Video Lesson on Radicands and Radical Expressions

In this lesson, you'll learn about some common mistakes that students make when working with roots and powers of algebraic expressions on the SAT and how to make sure you don't fall into the same trap.

Roots and Exponents

Working with roots and exponents can be tricky at the best of times, but when you start adding in algebraic expressions and factoring, it gets even harder. The bad news is that the test writers on the SAT love to throw in problems that throw students for a loop. But the good news is that by learning how to spot these kinds of problems, you can avoid jumping to the wrong conclusions.
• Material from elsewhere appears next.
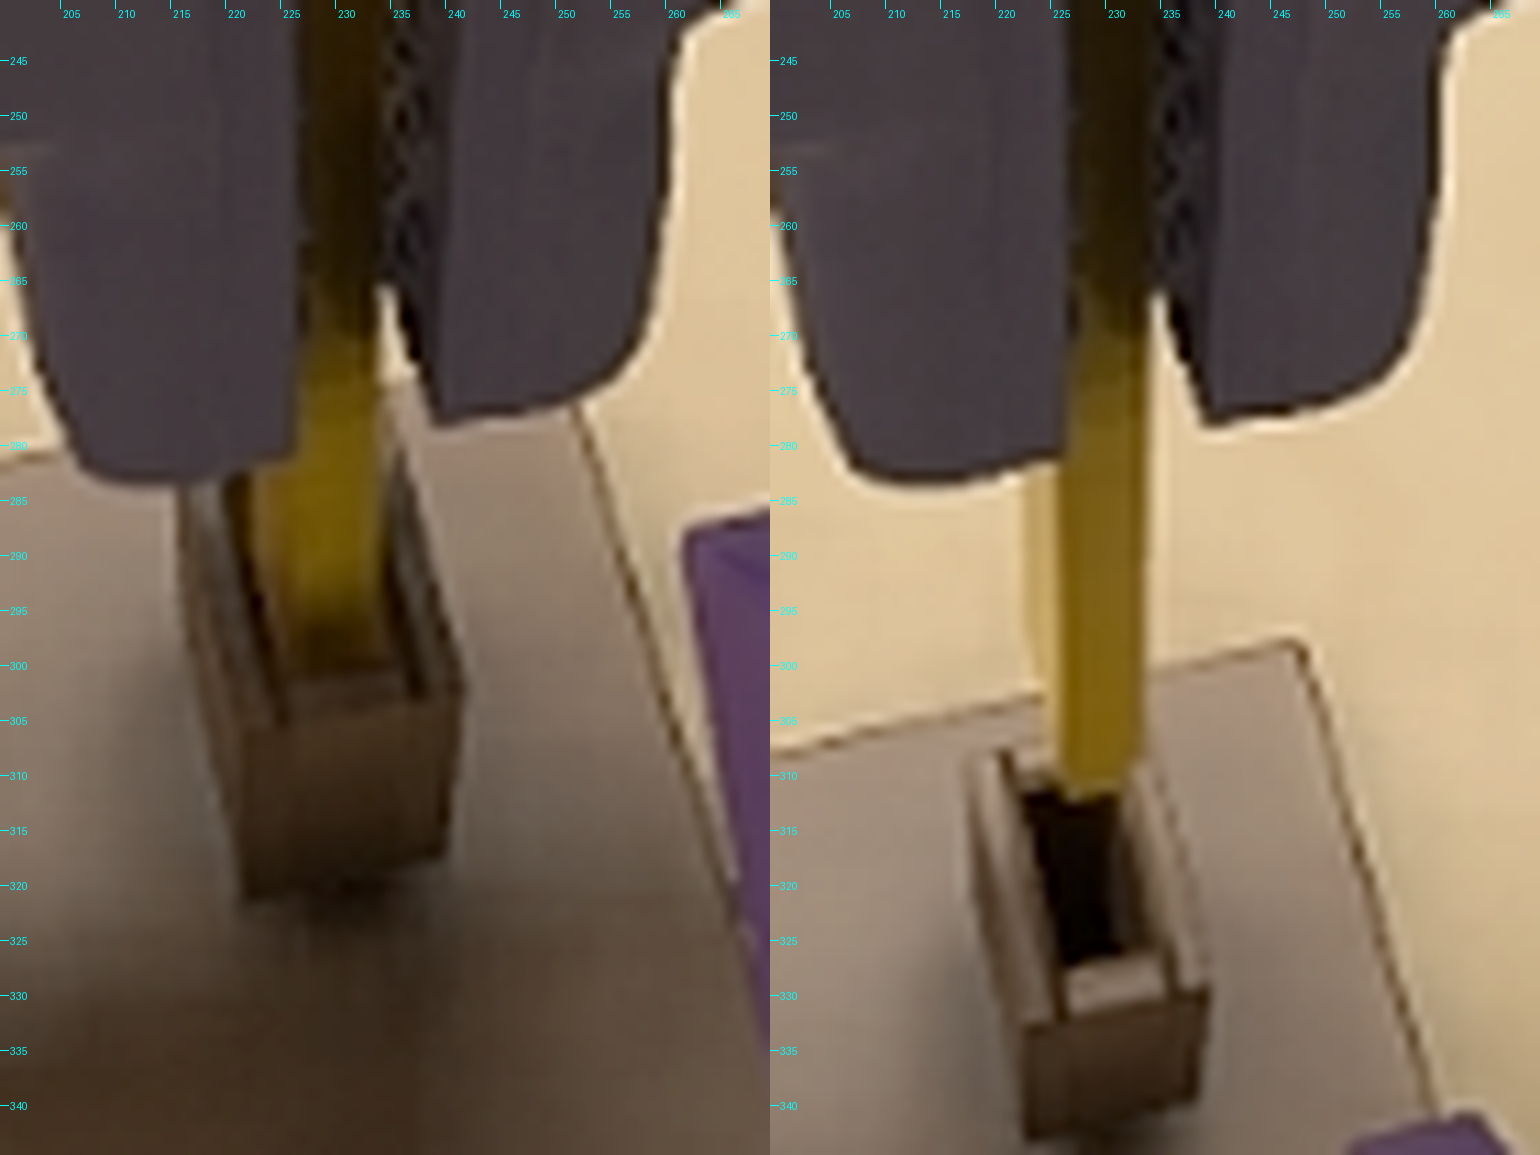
In this lesson, you'll learn how to spot two common traps for students working with roots and powers of algebraic expressions. Both of them revolve around distribution properties and order of operations, or the rule that tells us which operation of a given expression to do first. First, we'll go over how these properties work with roots, and then we'll cover how they're applied to exponents.

Roots and Algebra

Roots of algebraic equations can be tricky. The key is to remember when you can distribute the radical and when you can't. Here's the rule: only distribute the radical when the operation underneath is multiplication or division - never with addition or subtraction.

When you have addition or subtraction under the radical sign, you have to do the addition or subtraction before you take the root. The square root of x + y is not the same thing as the square root of x + the square root of y. To illustrate this, let's plug in some real numbers. Let's say x = 16 and y = 9. We'll solve it two ways. On the left is the correct solution and on the right is the incorrect solution.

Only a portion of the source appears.